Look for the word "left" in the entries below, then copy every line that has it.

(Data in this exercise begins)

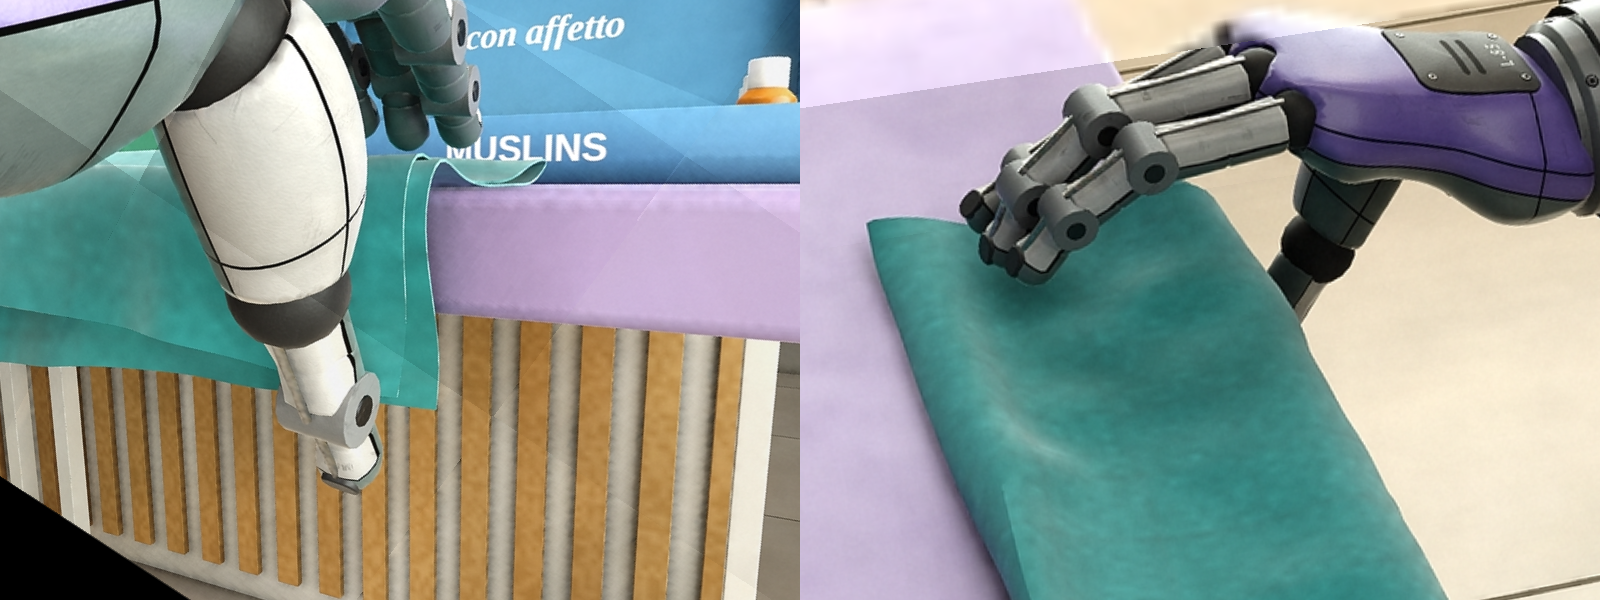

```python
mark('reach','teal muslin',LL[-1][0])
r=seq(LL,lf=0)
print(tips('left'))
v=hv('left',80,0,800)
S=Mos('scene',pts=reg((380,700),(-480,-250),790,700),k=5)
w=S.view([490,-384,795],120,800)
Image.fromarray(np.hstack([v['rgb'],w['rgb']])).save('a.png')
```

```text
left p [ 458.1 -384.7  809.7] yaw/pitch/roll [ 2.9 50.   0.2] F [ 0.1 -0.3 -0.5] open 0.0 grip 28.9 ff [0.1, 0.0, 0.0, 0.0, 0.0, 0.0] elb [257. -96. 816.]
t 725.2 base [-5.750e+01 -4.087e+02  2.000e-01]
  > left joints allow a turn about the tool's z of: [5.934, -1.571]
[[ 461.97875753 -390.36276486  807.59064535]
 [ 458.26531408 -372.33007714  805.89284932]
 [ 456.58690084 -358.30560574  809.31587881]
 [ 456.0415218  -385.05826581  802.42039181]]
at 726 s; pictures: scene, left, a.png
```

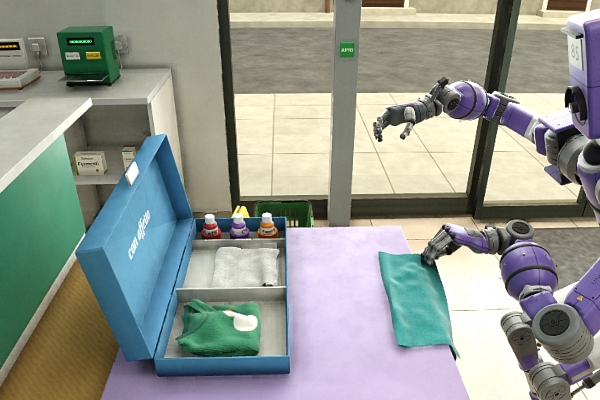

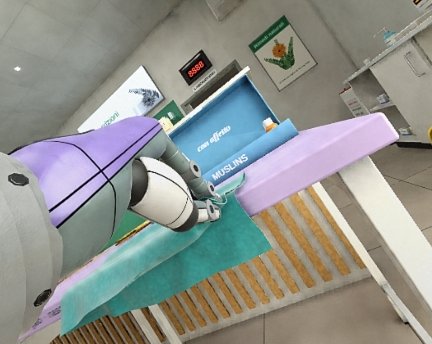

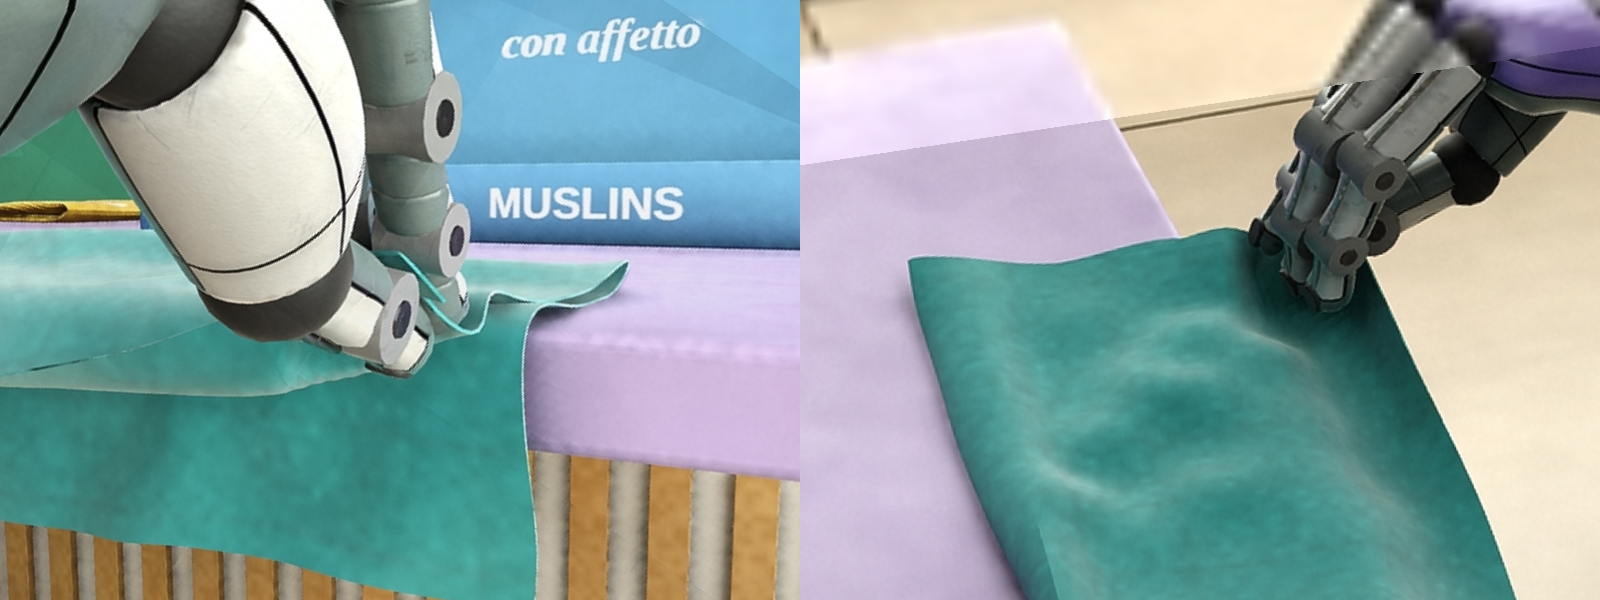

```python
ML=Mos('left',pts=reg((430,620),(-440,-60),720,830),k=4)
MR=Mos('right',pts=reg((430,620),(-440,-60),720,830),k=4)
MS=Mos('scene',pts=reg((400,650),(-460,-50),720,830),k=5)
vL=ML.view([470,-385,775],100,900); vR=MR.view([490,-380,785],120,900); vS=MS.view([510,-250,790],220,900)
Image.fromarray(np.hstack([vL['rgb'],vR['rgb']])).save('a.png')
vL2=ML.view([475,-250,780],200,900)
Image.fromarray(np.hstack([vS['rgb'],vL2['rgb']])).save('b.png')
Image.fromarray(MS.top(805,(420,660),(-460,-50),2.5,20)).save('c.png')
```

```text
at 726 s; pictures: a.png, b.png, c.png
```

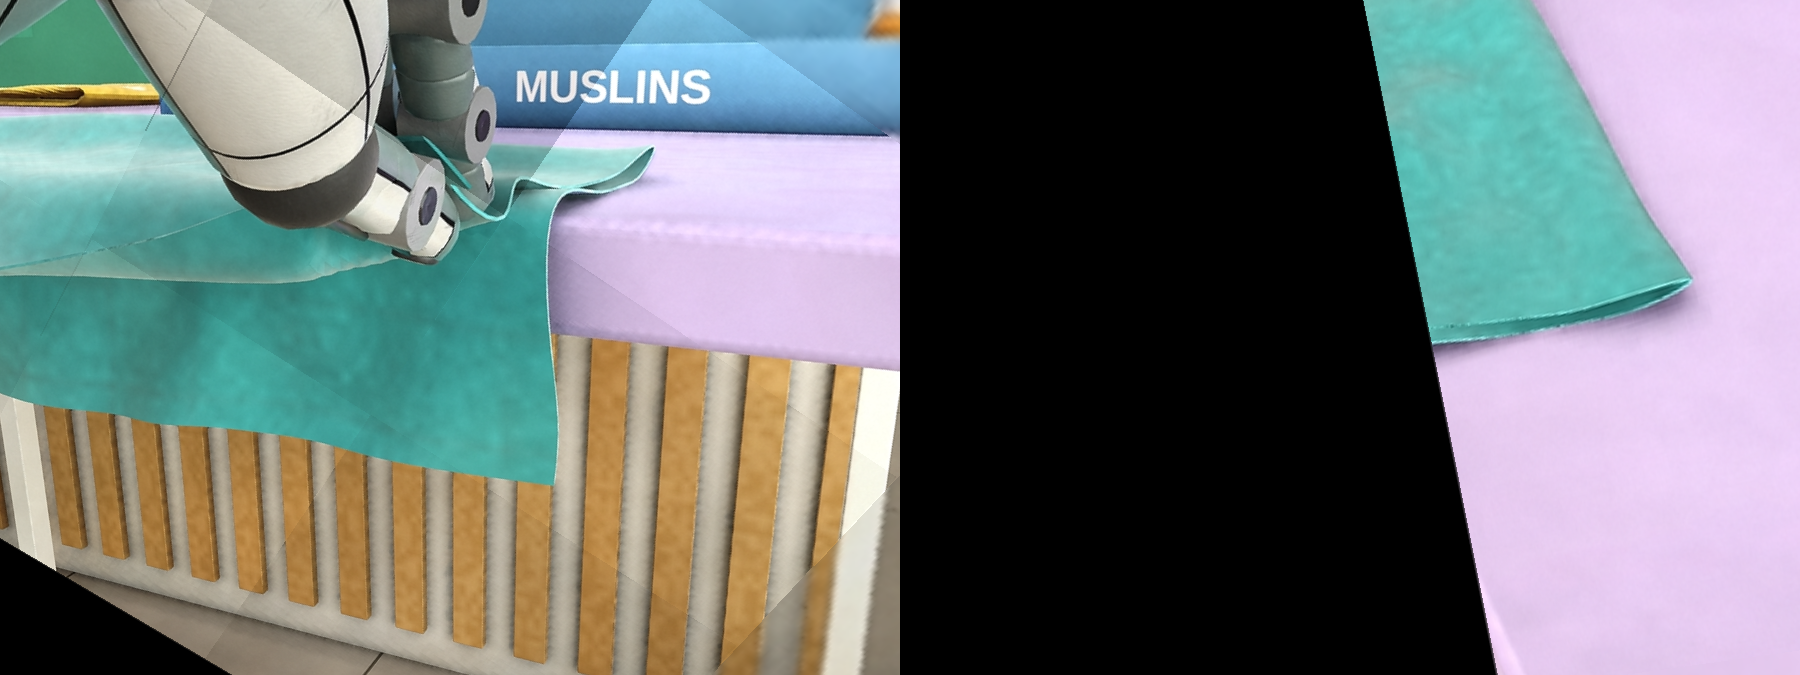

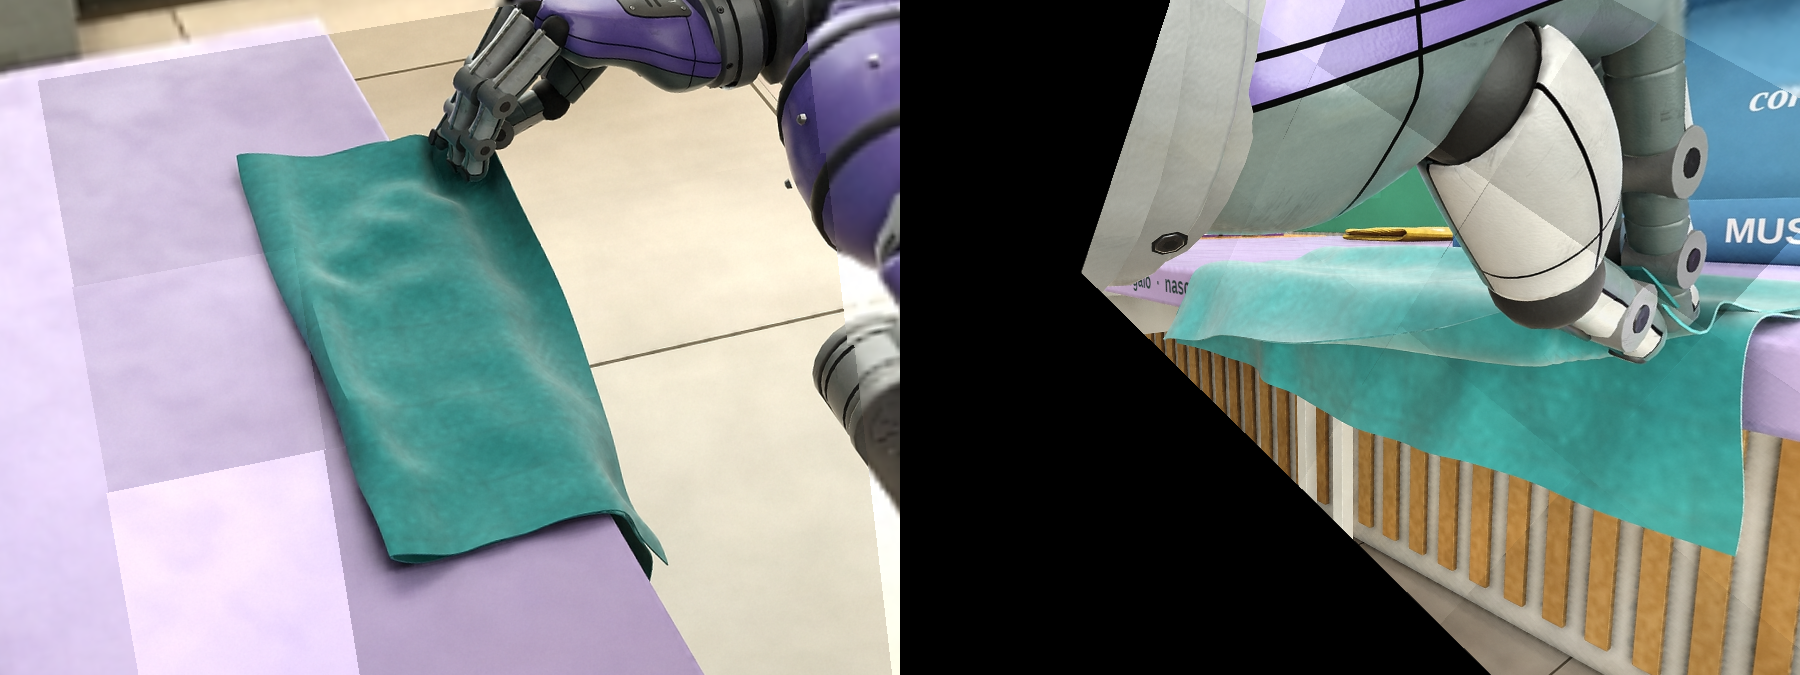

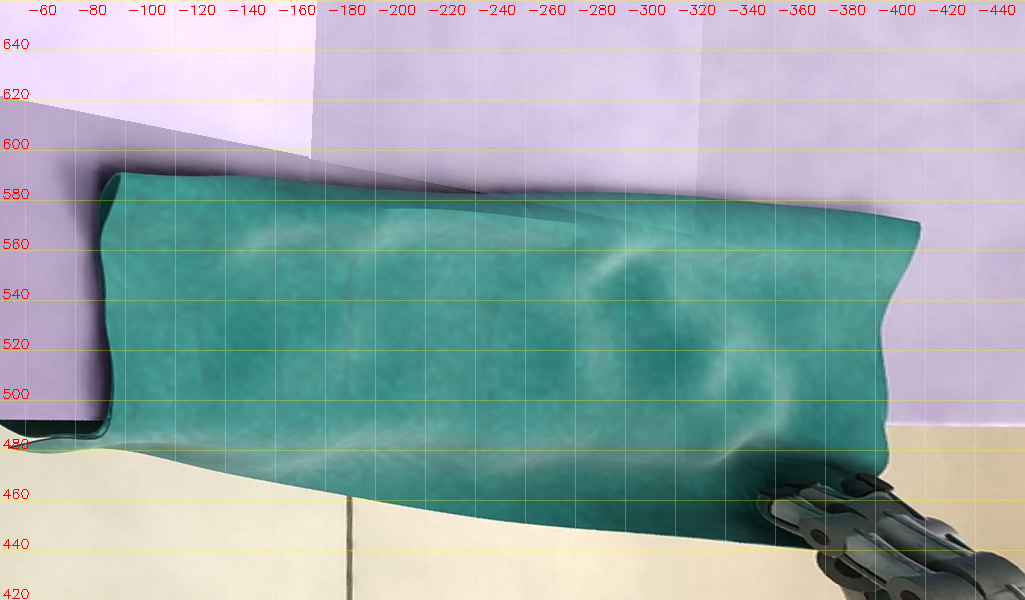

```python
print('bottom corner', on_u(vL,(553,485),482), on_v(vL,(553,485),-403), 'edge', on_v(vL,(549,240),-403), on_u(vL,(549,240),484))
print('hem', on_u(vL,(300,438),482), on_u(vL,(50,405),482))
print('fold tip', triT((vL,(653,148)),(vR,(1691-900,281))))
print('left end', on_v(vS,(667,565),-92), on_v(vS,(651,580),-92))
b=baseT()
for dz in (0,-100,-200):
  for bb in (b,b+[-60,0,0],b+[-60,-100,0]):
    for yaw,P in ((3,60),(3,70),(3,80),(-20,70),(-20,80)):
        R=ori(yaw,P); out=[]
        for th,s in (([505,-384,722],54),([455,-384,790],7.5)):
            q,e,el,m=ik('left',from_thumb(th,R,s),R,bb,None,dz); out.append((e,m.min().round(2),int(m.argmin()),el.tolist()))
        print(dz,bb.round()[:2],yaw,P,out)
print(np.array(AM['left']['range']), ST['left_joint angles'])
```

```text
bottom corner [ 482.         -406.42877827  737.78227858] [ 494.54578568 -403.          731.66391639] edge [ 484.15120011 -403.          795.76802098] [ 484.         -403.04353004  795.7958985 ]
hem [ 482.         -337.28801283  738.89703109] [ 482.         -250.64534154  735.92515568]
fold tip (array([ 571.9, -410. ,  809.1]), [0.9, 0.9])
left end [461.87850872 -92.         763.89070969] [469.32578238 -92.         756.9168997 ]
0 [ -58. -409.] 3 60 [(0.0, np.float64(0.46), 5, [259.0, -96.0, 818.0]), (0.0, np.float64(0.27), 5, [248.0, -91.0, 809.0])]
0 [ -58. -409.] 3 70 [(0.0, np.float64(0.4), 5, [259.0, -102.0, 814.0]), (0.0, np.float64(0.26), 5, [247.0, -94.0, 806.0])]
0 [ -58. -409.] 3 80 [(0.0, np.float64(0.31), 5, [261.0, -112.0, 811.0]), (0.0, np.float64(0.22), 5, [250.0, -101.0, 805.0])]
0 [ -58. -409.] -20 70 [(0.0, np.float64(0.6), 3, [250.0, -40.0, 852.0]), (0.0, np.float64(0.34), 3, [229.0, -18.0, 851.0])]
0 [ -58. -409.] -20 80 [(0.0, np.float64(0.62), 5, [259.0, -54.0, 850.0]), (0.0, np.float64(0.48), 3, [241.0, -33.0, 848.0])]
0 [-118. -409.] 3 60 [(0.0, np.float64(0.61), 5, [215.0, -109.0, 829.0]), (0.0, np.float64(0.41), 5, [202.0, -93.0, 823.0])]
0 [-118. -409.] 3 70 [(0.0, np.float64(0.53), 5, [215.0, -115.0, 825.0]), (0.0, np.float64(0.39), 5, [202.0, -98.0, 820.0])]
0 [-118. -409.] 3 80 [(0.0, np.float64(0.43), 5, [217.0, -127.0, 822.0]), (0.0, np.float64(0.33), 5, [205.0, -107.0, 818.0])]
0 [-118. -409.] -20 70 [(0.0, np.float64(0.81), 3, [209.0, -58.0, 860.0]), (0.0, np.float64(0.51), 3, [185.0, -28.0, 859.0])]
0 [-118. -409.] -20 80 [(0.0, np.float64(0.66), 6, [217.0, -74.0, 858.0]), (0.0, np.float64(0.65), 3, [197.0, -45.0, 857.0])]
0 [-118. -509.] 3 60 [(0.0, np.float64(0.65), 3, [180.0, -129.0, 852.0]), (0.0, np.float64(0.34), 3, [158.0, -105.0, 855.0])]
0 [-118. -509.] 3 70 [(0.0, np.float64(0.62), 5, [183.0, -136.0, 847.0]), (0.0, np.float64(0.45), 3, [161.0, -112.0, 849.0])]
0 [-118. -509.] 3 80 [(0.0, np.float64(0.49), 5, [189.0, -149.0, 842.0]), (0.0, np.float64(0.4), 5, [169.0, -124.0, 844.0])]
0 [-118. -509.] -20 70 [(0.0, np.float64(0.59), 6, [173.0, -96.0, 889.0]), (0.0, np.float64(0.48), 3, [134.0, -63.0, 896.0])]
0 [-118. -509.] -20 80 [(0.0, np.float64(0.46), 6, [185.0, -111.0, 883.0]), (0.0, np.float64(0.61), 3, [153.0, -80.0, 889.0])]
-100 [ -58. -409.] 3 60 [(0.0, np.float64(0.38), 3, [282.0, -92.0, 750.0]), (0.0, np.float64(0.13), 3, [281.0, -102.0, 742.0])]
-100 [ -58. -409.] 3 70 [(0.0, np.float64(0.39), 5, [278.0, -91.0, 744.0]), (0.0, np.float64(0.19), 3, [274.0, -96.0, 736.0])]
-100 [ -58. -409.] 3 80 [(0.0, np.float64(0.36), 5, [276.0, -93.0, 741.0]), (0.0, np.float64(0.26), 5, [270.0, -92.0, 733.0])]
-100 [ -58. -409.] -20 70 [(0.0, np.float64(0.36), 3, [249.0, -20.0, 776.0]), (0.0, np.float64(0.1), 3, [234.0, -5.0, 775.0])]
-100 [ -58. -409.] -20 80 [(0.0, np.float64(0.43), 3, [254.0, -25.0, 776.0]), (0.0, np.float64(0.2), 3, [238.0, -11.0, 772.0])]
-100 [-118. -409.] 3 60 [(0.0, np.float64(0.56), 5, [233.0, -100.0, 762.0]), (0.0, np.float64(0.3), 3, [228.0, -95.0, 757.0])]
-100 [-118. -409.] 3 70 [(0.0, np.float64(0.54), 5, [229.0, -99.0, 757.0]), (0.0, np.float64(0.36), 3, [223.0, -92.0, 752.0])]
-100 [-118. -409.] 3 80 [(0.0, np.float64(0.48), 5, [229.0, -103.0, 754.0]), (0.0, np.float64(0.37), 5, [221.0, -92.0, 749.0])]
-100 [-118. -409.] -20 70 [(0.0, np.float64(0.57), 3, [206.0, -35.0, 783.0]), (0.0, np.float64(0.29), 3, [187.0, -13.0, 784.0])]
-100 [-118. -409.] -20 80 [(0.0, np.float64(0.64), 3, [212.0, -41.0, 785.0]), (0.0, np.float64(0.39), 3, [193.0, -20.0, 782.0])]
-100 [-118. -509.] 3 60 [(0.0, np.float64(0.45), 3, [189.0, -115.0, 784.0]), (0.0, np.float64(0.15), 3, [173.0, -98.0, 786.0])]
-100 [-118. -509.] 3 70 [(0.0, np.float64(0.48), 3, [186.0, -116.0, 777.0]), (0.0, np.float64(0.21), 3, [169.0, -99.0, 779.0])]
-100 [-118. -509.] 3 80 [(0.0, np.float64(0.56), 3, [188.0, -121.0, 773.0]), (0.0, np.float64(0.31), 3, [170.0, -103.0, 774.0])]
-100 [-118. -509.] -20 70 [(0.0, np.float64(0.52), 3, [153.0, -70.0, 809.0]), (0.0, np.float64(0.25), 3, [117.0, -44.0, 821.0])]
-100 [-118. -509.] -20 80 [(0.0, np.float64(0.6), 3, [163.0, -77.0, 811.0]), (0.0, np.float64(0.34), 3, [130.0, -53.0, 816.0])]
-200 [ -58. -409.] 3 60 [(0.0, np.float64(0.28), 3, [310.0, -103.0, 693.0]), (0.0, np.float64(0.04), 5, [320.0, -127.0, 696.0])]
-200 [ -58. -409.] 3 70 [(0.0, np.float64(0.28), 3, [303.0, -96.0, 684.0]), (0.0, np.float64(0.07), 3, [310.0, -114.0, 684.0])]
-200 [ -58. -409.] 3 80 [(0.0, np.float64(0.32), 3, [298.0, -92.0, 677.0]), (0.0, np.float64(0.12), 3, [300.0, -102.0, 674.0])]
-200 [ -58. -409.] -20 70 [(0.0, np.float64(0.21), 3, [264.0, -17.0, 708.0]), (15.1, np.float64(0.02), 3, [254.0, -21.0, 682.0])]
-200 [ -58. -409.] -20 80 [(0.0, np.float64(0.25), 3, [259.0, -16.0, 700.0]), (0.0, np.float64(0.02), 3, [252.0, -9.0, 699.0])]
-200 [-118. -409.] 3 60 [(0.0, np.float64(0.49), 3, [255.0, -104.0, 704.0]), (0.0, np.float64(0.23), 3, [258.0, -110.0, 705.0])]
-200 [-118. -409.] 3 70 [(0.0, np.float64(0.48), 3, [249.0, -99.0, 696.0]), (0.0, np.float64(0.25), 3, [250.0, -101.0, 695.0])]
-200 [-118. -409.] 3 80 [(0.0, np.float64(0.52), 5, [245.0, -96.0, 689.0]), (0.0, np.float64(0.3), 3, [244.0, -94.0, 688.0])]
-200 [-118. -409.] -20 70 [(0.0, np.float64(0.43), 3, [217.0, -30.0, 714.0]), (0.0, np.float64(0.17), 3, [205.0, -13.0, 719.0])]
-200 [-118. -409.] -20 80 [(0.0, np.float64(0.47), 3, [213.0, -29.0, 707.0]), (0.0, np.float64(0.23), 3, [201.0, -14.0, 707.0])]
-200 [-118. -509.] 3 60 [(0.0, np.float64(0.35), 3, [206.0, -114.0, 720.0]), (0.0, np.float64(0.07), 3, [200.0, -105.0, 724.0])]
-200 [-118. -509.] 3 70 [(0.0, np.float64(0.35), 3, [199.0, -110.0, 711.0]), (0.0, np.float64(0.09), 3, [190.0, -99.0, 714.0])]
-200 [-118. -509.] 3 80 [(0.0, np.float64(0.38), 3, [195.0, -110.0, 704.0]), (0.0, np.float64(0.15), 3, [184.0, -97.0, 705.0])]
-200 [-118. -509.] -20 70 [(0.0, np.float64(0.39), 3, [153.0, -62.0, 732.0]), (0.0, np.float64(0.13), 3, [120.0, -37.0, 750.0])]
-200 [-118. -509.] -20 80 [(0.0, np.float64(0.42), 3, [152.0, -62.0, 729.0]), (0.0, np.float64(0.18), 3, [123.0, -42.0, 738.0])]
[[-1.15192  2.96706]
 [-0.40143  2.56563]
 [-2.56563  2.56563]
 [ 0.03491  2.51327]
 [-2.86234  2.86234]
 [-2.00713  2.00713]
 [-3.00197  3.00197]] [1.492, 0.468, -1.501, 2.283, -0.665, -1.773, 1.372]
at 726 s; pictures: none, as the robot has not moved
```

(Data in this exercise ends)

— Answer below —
print(tips('left'))
v=hv('left',80,0,800)
left p [ 458.1 -384.7  809.7] yaw/pitch/roll [ 2.9 50.   0.2] F [ 0.1 -0.3 -0.5] open 0.0 grip 28.9 ff [0.1, 0.0, 0.0, 0.0, 0.0, 0.0] elb [257. -96. 816.]
  > left joints allow a turn about the tool's z of: [5.934, -1.571]
at 726 s; pictures: scene, left, a.png
ML=Mos('left',pts=reg((430,620),(-440,-60),720,830),k=4)
print('left end', on_v(vS,(667,565),-92), on_v(vS,(651,580),-92))
            q,e,el,m=ik('left',from_thumb(th,R,s),R,bb,None,dz); out.append((e,m.min().round(2),int(m.argmin()),el.tolist()))
print(np.array(AM['left']['range']), ST['left_joint angles'])
left end [461.87850872 -92.         763.89070969] [469.32578238 -92.         756.9168997 ]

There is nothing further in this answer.